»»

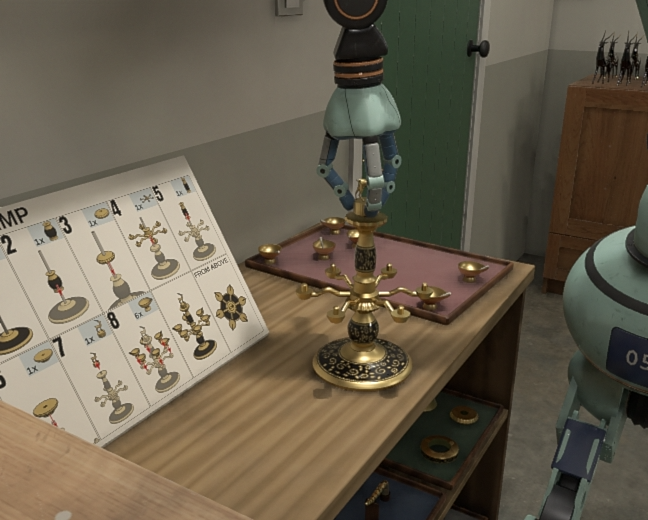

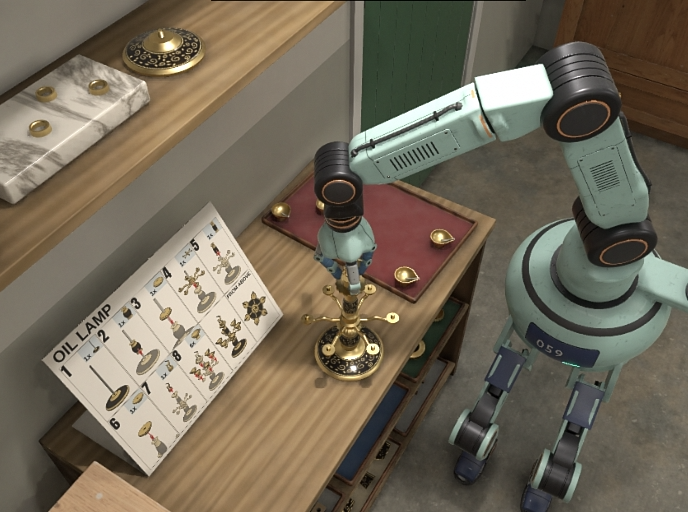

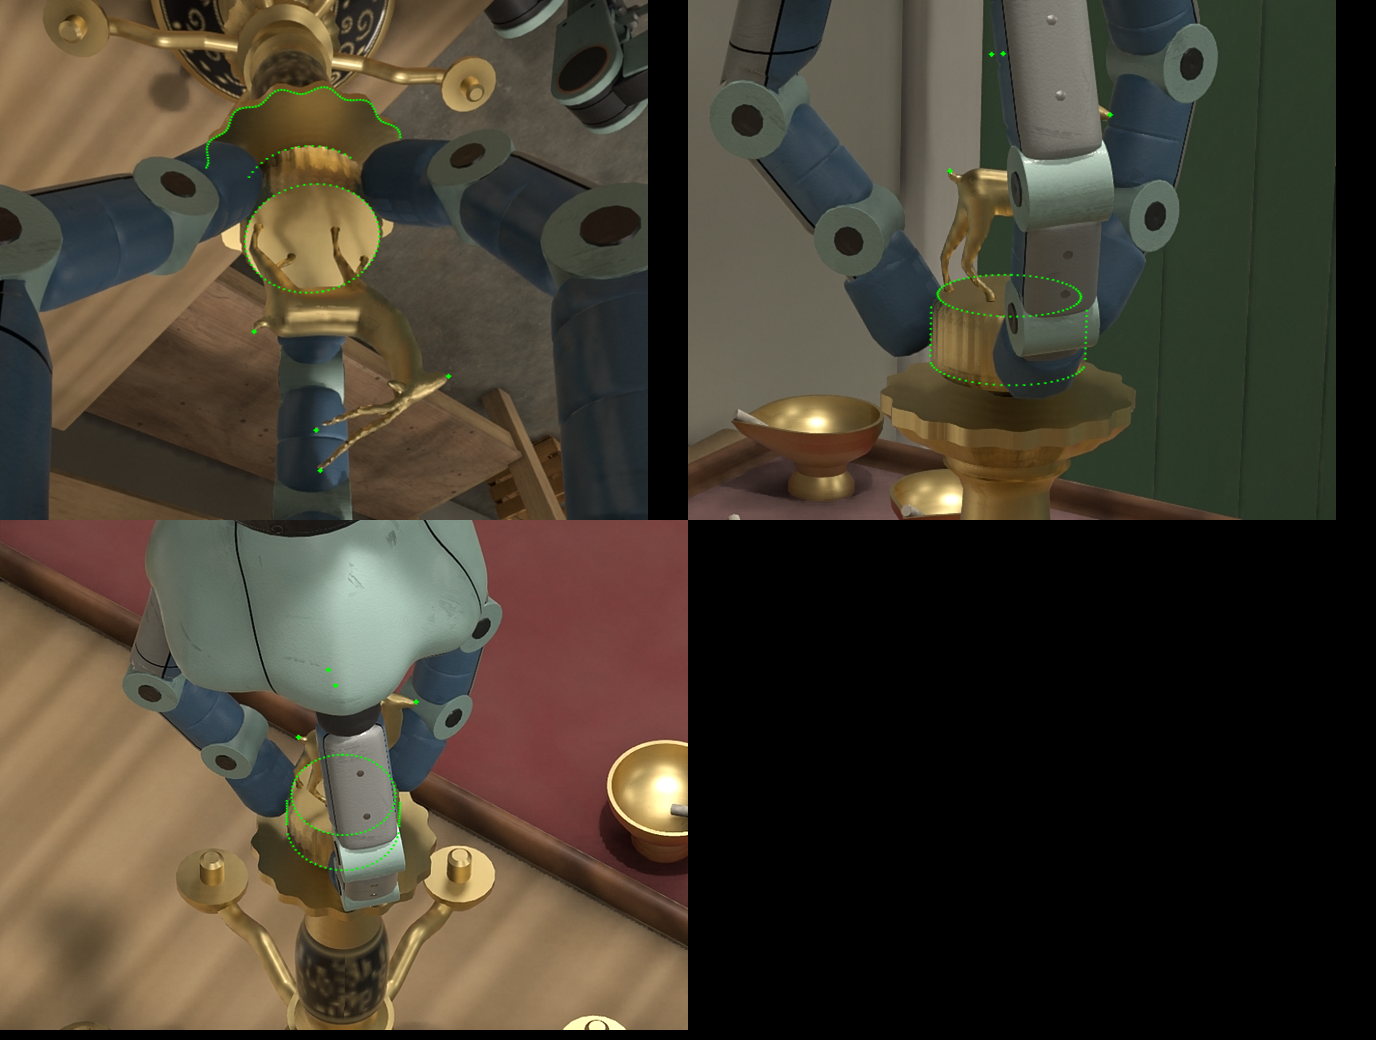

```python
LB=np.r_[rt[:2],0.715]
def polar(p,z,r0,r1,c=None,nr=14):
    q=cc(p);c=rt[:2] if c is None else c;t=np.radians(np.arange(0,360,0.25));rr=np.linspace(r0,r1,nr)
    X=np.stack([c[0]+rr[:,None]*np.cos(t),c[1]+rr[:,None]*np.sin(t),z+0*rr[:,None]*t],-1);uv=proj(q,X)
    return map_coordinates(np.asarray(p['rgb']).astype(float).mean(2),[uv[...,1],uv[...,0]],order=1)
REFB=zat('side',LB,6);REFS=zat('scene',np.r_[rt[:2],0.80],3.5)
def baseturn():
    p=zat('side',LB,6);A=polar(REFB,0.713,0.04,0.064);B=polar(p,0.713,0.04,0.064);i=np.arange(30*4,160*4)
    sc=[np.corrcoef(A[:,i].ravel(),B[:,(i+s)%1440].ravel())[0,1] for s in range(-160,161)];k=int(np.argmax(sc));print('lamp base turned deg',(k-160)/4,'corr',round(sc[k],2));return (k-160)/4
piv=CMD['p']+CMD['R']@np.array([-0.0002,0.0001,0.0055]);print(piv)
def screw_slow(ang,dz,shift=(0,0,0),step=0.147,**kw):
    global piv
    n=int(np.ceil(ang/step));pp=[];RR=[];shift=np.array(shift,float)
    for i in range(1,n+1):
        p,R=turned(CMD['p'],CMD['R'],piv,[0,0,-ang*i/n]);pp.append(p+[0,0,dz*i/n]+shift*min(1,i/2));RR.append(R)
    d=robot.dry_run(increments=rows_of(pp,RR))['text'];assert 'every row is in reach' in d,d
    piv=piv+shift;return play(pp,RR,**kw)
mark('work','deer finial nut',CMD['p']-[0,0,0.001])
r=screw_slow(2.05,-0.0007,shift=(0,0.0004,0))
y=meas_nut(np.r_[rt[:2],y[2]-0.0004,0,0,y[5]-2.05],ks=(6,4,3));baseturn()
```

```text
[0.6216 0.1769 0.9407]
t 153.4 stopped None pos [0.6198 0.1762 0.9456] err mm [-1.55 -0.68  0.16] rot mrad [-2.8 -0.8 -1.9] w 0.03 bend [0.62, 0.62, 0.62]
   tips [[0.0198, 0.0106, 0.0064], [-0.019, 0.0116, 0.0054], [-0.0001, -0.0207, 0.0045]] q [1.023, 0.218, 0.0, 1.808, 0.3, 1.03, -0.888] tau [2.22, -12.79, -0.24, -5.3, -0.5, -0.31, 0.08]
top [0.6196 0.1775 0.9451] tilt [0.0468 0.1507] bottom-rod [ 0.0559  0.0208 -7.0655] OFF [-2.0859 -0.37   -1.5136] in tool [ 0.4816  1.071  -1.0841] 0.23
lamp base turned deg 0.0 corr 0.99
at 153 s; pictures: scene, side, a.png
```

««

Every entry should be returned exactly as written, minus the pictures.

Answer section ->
```python
LB=np.r_[rt[:2],0.715]
def polar(p,z,r0,r1,c=None,nr=14):
    q=cc(p);c=rt[:2] if c is None else c;t=np.radians(np.arange(0,360,0.25));rr=np.linspace(r0,r1,nr)
    X=np.stack([c[0]+rr[:,None]*np.cos(t),c[1]+rr[:,None]*np.sin(t),z+0*rr[:,None]*t],-1);uv=proj(q,X)
    return map_coordinates(np.asarray(p['rgb']).astype(float).mean(2),[uv[...,1],uv[...,0]],order=1)
REFB=zat('side',LB,6);REFS=zat('scene',np.r_[rt[:2],0.80],3.5)
def baseturn():
    p=zat('side',LB,6);A=polar(REFB,0.713,0.04,0.064);B=polar(p,0.713,0.04,0.064);i=np.arange(30*4,160*4)
    sc=[np.corrcoef(A[:,i].ravel(),B[:,(i+s)%1440].ravel())[0,1] for s in range(-160,161)];k=int(np.argmax(sc));print('lamp base turned deg',(k-160)/4,'corr',round(sc[k],2));return (k-160)/4
piv=CMD['p']+CMD['R']@np.array([-0.0002,0.0001,0.0055]);print(piv)
def screw_slow(ang,dz,shift=(0,0,0),step=0.147,**kw):
    global piv
    n=int(np.ceil(ang/step));pp=[];RR=[];shift=np.array(shift,float)
    for i in range(1,n+1):
        p,R=turned(CMD['p'],CMD['R'],piv,[0,0,-ang*i/n]);pp.append(p+[0,0,dz*i/n]+shift*min(1,i/2));RR.append(R)
    d=robot.dry_run(increments=rows_of(pp,RR))['text'];assert 'every row is in reach' in d,d
    piv=piv+shift;return play(pp,RR,**kw)
mark('work','deer finial nut',CMD['p']-[0,0,0.001])
r=screw_slow(2.05,-0.0007,shift=(0,0.0004,0))
y=meas_nut(np.r_[rt[:2],y[2]-0.0004,0,0,y[5]-2.05],ks=(6,4,3));baseturn()
```

```text
[0.6216 0.1769 0.9407]
t 153.4 stopped None pos [0.6198 0.1762 0.9456] err mm [-1.55 -0.68  0.16] rot mrad [-2.8 -0.8 -1.9] w 0.03 bend [0.62, 0.62, 0.62]
   tips [[0.0198, 0.0106, 0.0064], [-0.019, 0.0116, 0.0054], [-0.0001, -0.0207, 0.0045]] q [1.023, 0.218, 0.0, 1.808, 0.3, 1.03, -0.888] tau [2.22, -12.79, -0.24, -5.3, -0.5, -0.31, 0.08]
top [0.6196 0.1775 0.9451] tilt [0.0468 0.1507] bottom-rod [ 0.0559  0.0208 -7.0655] OFF [-2.0859 -0.37   -1.5136] in tool [ 0.4816  1.071  -1.0841] 0.23
lamp base turned deg 0.0 corr 0.99
at 153 s; pictures: scene, side, a.png
```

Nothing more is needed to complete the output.